Institutions impose one way of understanding the phenomenon, while blurring alternatives (Zucker, 1983). It may not be wrong to say that we are born, live, and die in some sort of package, making it a vital institution. Twede (2016, pp. 115–126) provides a thorough history of packaging over time by integrating both the retailer and consumer sides in a single narrative. For Twede (2016), the history of packaging, which dates back to ancient times, started with the earliest primitive packages made from leaves, skin, and gourds. Then, packaging moved from bulk shipping containers to household-sized packages (Twede, 2016). Between 1800 and 1890, new consumer packaging technologies emerged, such as glass bottles, wrappings, paperboard cartons, and cans (Twede, 2016). From 1890–1920, mechanization paved the way for mass production (Twede, 2016). Products started to be branded, and advertisements for packaged products emerged. Packaging was vital in changing the paradigm of consumption toward favoring national brands. Sales of packaged foods and beverages increased. Paper technology advanced and packaging became a strategic advantage. Between 1920 and 1940, packaging enabled brand owners to advertise and sell directly to consumers, and then the package turned into an advertisement (Twede, 2016).

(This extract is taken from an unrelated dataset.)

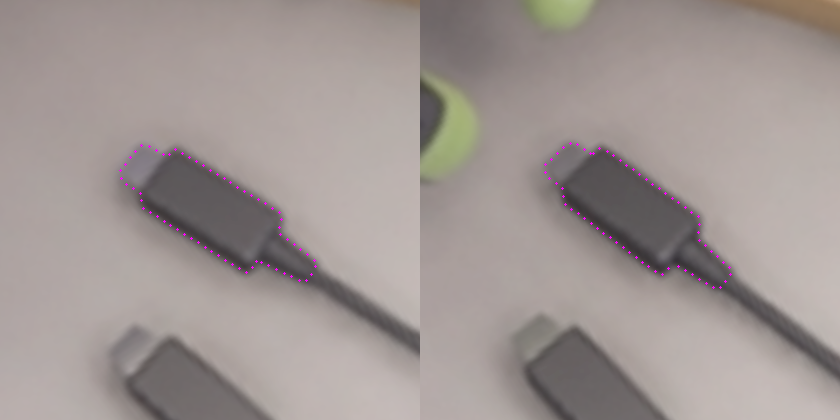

While Americans bought unbranded products by weight in those days, they started to buy branded products in boxes. Every sector of retail was affected by this revolution: The appearance and window display of the store changed, numbers of self-service retail stores increased, and the packaging supply industry emerged. World War II provided opportunities to improve food preservation and logistics (Twede, 2016). New flexible materials, such as aluminum foil and plastic film, were developed. By the 1950s, packaging was developing into a discipline and a profession, with related academic studies and educational activities increasing (Twede, 2016). Plastic became inexpensive enough to be used for packaging. The growing consumption of packaged products changed how people lived, and packaging regulations increased.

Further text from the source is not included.